In other words, the AARRC is not yet prepared to send out letters of notification to property owners whose land and buildings may be taken by eminent domain, and exactly how that decision will be undertaken relative to plans for straightening and making other changes to a 2.2-mile section of Riverside Drive.

Minutes of the AARRC’s April, 2013, meeting related that an ad hoc subcommittee consisting of members Peter Sprague and atty. Joe Ferikes “went on a windshield tour of the RAD extended area with the goal of identifying buildings and properties that could benefit from improvements or increased use that would help to raise the value of the property.”

The discovery that this had happened drew immediate fire from the website Asheville River Gate, which appeared earlier this year after Peterson declared he intends to litigate against the city for both its designs on the 12 Bones property and the way the AARRC has carried out its plans to date.

“We are all for cleaning up the RAD of abandoned buildings, preventing fire and cleaning up vacant lots of industrial waste, especially those owned by the City. These areas are a magnet for crime, and become trash dumps and essentially an eyesore to the community at large. The issue here is not the cleanup, but the manner in which it was conducted. This drive-by Windshield Tour was not done by some official of the City, a building inspector, City employee or even Riverlink. This was done on an arbitrary basis by an ad hoc committee of the AARRC commission that has gone rogue,” the website contends.

“The City should not be arbitrarily selecting buildings for inspection. If the buildings are owned selection of those buildings should not be done arbitrarily by a Windshield Tour of a couple of people,” it continues.

At the time the city pulled the plug on the eight RAD structures (all located at 339 Old Lyman Street, the former site of a tannery) the city’s director of development services, Shannon Tuch, said there had been “structural issues” with the buildings since 2009. None of the buildings, she said, had certificates of occupancy; additionally, she said, some work had been undertaken inside them without proper permitting..

“The goal,” Tuch was quoted as saying at the time, “is to get everything and everybody from out of those buildings until they can become properly permitted and inspected,”

Although, according to Tuch, the buildings had been noted as faulty as early as 2009, and the AARRC’s “cleanup committee” conducted its “Windshield Tour” in 2013, records indicate the city did not actually contact the property owner, Asheville architect Robert Camille, until it did so by phone on May 13, 2014, some two months before it took its action. What was said between the city and Camille is not known.

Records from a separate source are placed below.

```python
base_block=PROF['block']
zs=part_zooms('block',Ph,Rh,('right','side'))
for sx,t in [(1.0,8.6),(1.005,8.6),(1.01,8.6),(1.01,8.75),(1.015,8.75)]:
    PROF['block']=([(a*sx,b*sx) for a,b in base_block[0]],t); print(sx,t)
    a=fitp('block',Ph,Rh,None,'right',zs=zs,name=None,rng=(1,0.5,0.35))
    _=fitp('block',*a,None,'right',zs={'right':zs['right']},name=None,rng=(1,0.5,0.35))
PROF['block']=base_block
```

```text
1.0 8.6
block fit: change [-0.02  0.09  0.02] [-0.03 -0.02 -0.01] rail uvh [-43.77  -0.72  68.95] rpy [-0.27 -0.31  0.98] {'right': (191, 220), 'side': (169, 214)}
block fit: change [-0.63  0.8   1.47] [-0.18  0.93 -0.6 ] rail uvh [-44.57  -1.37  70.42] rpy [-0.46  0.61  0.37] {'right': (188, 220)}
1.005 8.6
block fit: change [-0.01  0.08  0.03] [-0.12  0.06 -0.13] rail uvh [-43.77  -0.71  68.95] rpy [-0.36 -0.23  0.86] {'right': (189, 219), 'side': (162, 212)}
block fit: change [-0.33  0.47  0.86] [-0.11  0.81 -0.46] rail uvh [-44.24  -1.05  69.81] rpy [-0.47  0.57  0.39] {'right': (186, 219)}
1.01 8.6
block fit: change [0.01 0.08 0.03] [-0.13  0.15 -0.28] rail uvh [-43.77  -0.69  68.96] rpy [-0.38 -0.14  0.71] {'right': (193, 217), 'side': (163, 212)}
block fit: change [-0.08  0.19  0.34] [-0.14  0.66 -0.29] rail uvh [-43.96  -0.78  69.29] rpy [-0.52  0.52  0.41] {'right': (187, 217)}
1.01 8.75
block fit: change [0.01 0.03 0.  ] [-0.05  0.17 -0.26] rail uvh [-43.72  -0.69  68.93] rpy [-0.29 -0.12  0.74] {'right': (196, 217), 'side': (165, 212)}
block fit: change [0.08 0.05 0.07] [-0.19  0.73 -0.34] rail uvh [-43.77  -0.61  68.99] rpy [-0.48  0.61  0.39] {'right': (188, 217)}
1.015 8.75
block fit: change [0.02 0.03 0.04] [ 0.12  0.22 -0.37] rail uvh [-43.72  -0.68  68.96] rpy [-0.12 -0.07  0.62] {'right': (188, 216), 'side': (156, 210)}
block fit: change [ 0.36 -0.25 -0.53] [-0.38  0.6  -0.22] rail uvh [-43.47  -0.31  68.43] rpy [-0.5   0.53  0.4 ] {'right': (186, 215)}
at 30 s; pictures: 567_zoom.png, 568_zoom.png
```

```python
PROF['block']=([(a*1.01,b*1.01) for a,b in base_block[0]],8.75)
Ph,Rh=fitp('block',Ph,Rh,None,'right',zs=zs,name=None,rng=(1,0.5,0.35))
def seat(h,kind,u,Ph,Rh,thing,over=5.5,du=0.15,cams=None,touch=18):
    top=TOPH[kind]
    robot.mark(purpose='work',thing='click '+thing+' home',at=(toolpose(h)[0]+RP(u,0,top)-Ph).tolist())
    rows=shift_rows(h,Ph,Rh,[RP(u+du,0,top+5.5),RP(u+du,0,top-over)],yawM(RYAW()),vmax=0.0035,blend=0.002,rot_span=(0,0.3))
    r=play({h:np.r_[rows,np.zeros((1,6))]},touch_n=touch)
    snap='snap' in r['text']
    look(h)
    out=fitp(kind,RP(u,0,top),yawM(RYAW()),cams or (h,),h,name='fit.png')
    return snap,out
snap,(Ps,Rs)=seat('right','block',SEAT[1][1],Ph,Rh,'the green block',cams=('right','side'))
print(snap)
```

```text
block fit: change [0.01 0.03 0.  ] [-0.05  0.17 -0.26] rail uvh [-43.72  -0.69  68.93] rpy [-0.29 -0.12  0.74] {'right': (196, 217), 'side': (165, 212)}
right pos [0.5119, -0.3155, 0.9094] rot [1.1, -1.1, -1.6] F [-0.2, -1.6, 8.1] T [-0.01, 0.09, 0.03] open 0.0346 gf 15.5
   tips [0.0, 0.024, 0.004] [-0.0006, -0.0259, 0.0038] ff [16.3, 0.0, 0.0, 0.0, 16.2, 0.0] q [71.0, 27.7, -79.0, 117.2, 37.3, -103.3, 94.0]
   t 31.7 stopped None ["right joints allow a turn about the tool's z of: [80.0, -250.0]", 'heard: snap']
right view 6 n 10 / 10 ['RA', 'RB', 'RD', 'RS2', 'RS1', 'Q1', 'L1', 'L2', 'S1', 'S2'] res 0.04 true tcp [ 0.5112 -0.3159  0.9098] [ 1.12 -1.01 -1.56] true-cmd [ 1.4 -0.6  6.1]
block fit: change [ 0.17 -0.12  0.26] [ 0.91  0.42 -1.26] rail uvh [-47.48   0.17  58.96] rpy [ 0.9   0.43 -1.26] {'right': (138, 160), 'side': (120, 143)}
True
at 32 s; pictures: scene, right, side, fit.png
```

What is known is that the Lyman Street tenants, several of whom had already paid their following month’s rent, were caught flat-footed.

Tuch said that in such circumstances the city “sometimes” notifies tenants of code violations, only to learn that they later have vacated the premises “because so much work [has] to be done.” She said the city allows owners and tenants considerable leeway in correcting code violations, time-wise, “as long as they’re making progress,” but she added that had not been the case with the RAD buildings.

“Windshield tours” per se would not satisfy the requirements of the $14.6 million TIGER grant under which AARRC has been able to start funding its ambitious program of greenways, bicycle paths, streamlined roadways and other riverfront amenities. A panel of state officials will have to review AARRC’s property recommendations on a case-by-case basis, then refer its findings to the city for action. However, the total projected cost of the development project is now estimated to be about $50 million, and those inspections and evaluations not governed by the TIGER procedures would apparently revert to the AARRC’s discretion.

Meanwhile, riverfront owners continue to wait for official notification as to what is to become of their property.

Stephanie Monson Dahl, the AARRC Director had not responded to the Tribune’s request for clarification on the notification process by press time.